Thankfully that thrill wore off in a big darn hurry, within a few minutes we were in what the hell do we do now mode. I don’t recall deciding to rifle through the glove compartment but quickly I was looking at three different documents with the same address on them and it was only a few miles away. We stopped off at a gas station in part to top off the tank but more so to get a big handful of those paper towel things they used to give you to clean your windows with. As my buddy drove to this guy’s house I was wiping down anything I thought might have our finger prints on (except the pieces of paper I had handled, this was pre CSI where ever).

After a judicious drive by to make sure no one was on the front porch or anything we left the car in the guy’s driveway with almost a half a tank more gas than when we found it and with a considerably cleaner interior and door handles. We waited till we were a few blocks away on foot before we let ourselves laugh about anything.

A hearty golf clap to you, only dinged a few points for the wrong their.

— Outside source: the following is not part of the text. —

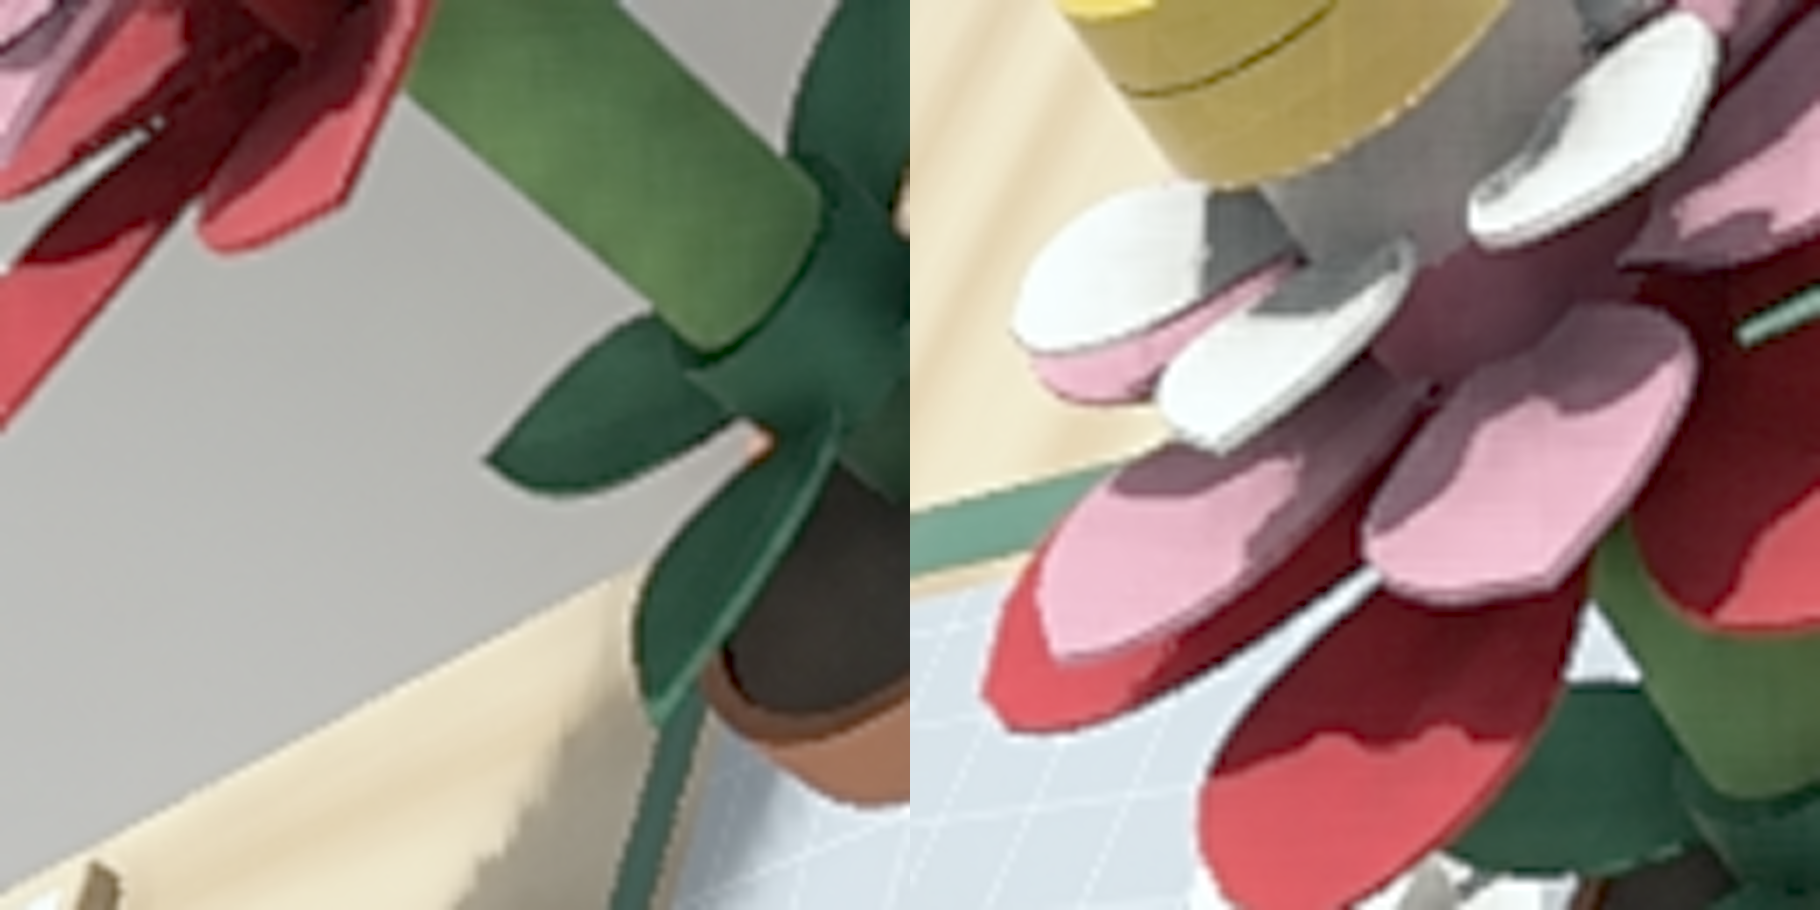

They don’t make 'em like that anymore.

One Sunday morning I went to the local 7-eleven for coffee and got to witness the cops questioning a man who had stolen a bunch of scratch off lottery tickets from a different 7-eleven and then tried to redeem a winner at the local 7-eleven. By the time the cops took the guy away, a huge crowd had gathered to listen to the guy insist that he had bought the tickets and the 7-eleven guy was lying about them being stolen.

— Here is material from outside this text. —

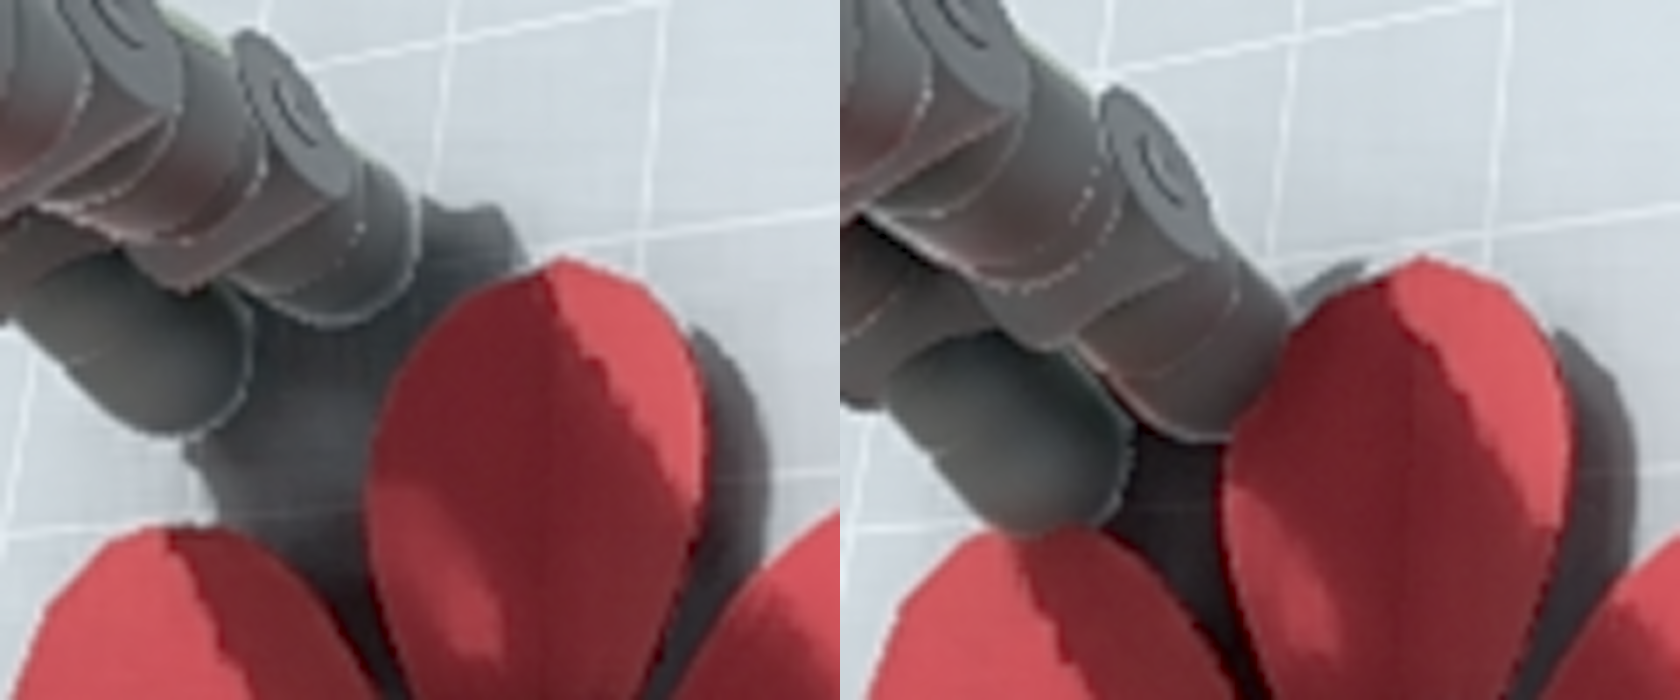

In general the stupidest crime is robbing a bank. The arrest rate is very high. You are going to get caught. You are going to do federal time. You are not get out of there with more this a few thousand. We had a guy rob a bank on a Friday with a note because he was going into a court mandated rehab on Monday. He used the money to go on an alcohol and drug bender for the weekend. The bank had one of the clearest security cameras I’ve seen. We had his name by the end of the day. He was caught as soon as he sobered up and crawled out of the hole he was in. So instead of going to rehab he got a chance to get clean in a federal penitentiary.

My car was broken into when I was in grad school. They stole a box that contained cassette tapes of late 80s wannabe punk bands. Joke’s on them.

Long ago, my brother and I got to go to the big city swimming pool one day. Brother wore very strong glasses, but left them on a towel while he got in the pool. When he came back, they were gone.

We went looking around and saw a boy, about 10, wearing identical glasses, which were obviously too big for him. Also, the kid was lurching around and running into things.

We simply asked the kid for the glasses back, and he returned them. What I really wanted to ask was “why???”

A NJ real estate agent I knew claimed $35K on his income tax, then went down to Florida and paid $105K CASH for a classic antique car! When the IRS came knocking, I asked him how he could be so stupid. “I bought it in Florida. I didn’t think they’d find out.”

Ah, yes, the set of laws pertaining to peeing and pooping.

Not quite as dumb as a guy who stole gift cards from the checkout display rack at a local mini-mart. He was a neighborhood kid recognized by the clerk, the police brought him in within the hour. The best part is he didn’t realize the cards had to be activated at the register when they were purchased.

I recall hearing about some kids that scaled a water tower one night to spray graffiti on it and for some reason couldn’t/wouldn’t come down. This resulted in the authorities having to go up there next morning to fetch them.

My car was broken into last August while I was at work. They got away with my prescription sunglasses, some loose change, and my snow scraper. I repeat: August.

THe part that pissed me off was that they left the door ajar, so the dome light stayed on and left me with a flat battery :mad:

Actually, stone sculptures pertaining to peeing and pooping.